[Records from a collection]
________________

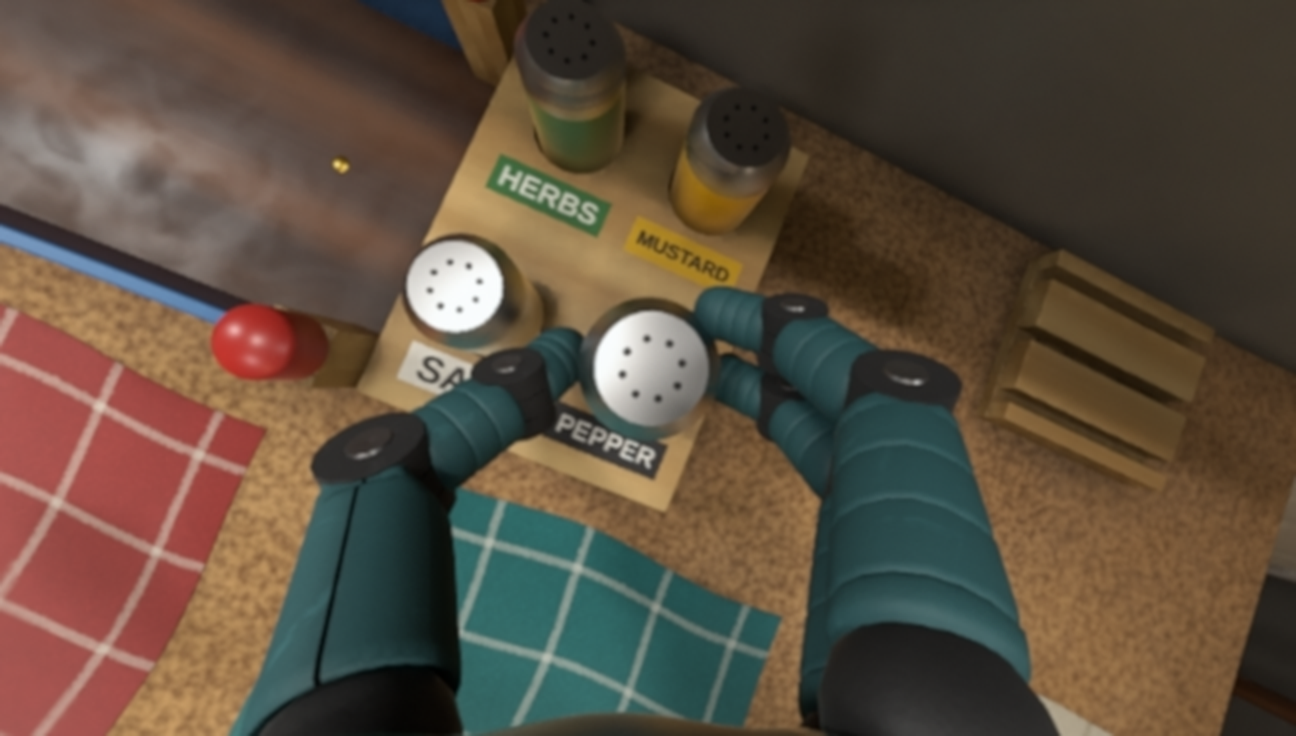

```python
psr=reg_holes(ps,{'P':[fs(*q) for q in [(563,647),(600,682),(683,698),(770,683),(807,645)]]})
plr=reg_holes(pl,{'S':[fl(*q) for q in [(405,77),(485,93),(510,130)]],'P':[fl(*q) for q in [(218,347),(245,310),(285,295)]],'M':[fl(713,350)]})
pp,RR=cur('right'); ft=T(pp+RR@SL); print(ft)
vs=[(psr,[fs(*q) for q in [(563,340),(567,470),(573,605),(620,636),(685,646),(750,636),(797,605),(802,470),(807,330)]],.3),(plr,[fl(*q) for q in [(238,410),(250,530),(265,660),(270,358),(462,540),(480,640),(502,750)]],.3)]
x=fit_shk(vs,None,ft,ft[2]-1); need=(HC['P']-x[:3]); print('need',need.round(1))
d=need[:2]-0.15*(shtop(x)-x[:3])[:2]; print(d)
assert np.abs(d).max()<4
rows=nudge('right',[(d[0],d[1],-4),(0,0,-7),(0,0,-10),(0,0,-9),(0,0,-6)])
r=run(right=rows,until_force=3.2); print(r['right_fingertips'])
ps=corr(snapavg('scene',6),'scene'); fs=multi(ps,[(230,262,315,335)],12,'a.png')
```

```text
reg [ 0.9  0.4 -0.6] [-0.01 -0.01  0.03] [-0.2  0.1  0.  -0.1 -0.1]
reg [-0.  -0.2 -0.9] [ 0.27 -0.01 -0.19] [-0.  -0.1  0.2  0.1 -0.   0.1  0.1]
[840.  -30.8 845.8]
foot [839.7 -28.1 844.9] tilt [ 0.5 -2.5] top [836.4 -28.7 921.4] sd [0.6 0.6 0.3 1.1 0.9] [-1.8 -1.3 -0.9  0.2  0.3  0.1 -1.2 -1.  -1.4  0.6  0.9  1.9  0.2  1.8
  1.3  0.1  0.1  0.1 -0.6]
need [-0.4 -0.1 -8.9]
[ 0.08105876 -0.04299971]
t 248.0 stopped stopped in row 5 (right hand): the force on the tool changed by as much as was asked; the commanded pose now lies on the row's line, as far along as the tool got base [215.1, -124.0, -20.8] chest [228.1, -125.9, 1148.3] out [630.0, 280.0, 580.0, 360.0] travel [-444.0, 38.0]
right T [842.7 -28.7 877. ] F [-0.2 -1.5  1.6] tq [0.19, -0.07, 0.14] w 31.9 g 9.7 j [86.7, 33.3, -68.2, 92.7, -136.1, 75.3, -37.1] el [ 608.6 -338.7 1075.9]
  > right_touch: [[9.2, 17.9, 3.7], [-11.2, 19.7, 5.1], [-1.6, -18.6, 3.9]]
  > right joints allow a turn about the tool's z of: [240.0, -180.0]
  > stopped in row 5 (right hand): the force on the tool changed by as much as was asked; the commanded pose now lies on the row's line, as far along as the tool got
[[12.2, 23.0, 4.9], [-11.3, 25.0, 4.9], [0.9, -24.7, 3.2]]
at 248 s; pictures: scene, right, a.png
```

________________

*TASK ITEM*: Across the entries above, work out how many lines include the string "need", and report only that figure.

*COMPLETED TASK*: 3